The next few months saw an explosion in guitar sales in America. During the late spring and summer of '64 is seemed as if you couldn't pass a garage without hearing the clang and clatter of teenage boys trying to emulate their newfound heroes. "That's what I found so liberating about seeing the Beatles," Petty says. "I was into rock and roll before them, but they were the first band I saw everything was so self-contained. They were so young and in control of what they were doing. They were the first people we could relate to who showed us that your dreams were within your reach."
Both Petty and Easton are among the lucky ones who eventually saw their rock and roll dreams come true. Petty, of course, went everybody one better by actually performing alongside George Harrison in the Eighties supergroup the Traveling Wilburys (which also included Bob Dylan, Sixties pop crooner Roy Orbison and Electric Light Orchestra leader Jeff Lynn). "That's one of those 'pinch me' moments in life," Petty says, and laughs, "getting to know George and actually being in a band with him. I'd try not to think about it, but there would be times when we'd be in the room playing together, and out of nowhere it would pop into my head: Oh my God, I'm playing with one of the Beatles! That's usually when I'd hit a wrong chord.
As much as Harrison tried to downplay his Beatles part, Petty believes he always knew the effect he had on people. "When you think about the Sixties you can't not think of the Beatles. George knew he was part of history, and he was pretty cool about it, as cool as a person could be, I imagine. I would ask him questions about what it was like: Shea Stadium, the Maharishi [the guru whom the Beatles briefly followed in 1968], Sgt. Pepper's-how could I not? The thing that surprised me, when I asked him about playing The Ed Sullivan Show was how nervous he said they all were. 'Seventy-three million people,' he said. 'That's a pretty big gig.'"

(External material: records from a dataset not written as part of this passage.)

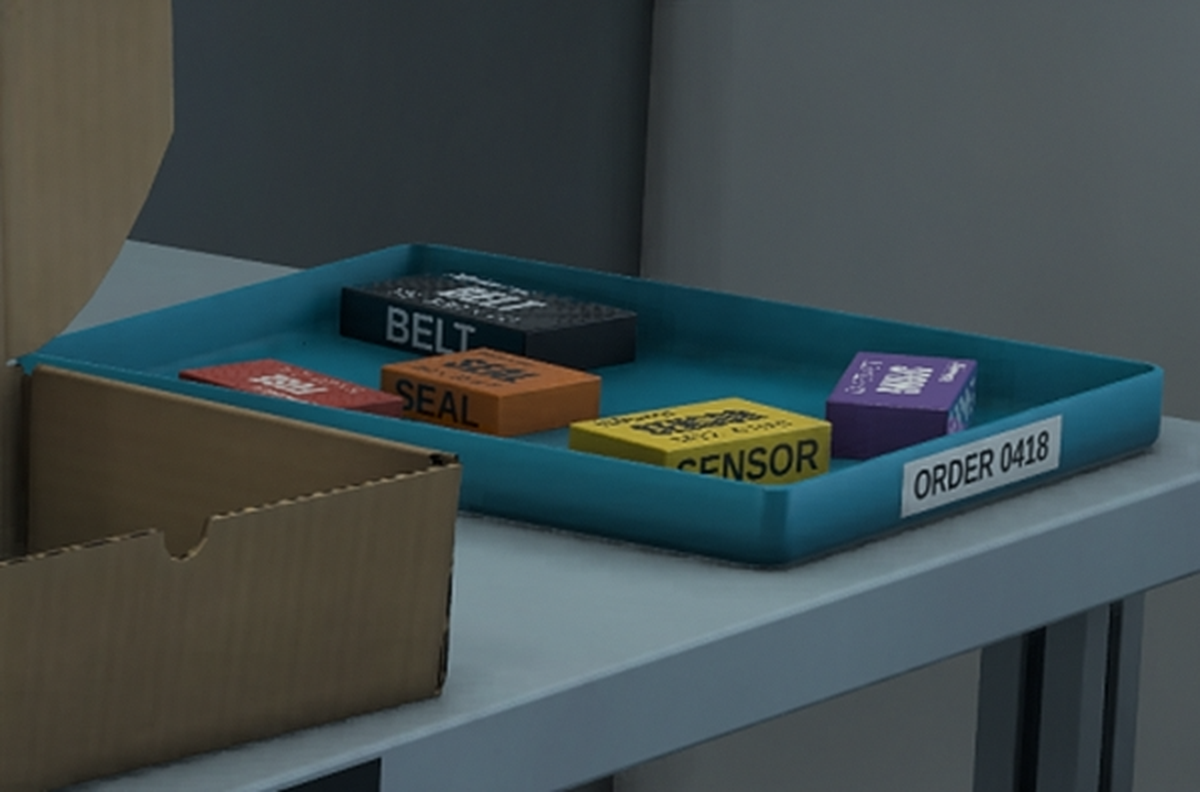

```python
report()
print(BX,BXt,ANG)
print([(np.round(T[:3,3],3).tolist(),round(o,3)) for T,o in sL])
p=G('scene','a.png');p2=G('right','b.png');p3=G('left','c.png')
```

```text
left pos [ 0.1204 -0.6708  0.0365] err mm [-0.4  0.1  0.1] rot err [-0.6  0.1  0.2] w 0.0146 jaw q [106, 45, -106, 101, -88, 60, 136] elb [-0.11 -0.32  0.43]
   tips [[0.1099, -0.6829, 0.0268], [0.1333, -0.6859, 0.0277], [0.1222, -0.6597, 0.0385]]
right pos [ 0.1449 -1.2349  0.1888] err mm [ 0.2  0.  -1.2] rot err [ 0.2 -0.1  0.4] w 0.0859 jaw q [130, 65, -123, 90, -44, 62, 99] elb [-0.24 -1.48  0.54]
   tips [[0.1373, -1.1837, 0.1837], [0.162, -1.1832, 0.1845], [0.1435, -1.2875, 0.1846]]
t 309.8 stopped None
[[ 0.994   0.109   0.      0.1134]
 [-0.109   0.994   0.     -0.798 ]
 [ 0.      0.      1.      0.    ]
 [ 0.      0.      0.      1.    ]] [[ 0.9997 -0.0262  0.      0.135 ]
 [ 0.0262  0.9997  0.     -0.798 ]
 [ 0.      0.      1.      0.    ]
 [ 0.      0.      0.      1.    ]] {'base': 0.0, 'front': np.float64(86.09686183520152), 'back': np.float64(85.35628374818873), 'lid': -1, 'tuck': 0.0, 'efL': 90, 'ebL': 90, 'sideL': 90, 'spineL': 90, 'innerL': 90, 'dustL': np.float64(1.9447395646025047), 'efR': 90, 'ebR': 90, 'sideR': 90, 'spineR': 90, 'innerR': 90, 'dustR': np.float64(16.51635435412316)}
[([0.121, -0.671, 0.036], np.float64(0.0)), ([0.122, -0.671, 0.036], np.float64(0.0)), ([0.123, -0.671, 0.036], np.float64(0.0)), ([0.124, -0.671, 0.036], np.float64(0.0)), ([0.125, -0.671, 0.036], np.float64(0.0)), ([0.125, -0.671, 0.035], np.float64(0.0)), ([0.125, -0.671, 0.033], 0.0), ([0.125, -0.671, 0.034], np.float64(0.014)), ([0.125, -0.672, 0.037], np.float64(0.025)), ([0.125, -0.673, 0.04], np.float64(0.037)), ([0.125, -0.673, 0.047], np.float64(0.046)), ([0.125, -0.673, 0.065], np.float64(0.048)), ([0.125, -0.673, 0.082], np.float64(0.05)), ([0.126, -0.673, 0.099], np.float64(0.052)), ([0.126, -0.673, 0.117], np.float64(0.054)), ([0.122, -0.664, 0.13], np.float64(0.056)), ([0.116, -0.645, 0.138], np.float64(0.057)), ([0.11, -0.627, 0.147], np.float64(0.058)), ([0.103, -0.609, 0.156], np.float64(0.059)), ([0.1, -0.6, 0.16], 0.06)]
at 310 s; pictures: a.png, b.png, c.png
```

When asked if a phenomenon like Beatlemania could ever happen again, Petty, Easton and Morrow answer an unequivocal no. "To get four musicians with that much unique songwriting talent and personality," says Easton, "that's on the same level as all the planets lining up. How often does that happen?"
"I think it was as much us as it was them," says Petty. "I know I might sound jaded, but we were so innocent then. We're bombarded by so much now. I don't think anything could ever grab us in quite the same way."
He thinks for a moment before adding: "Plus, they were really, really great."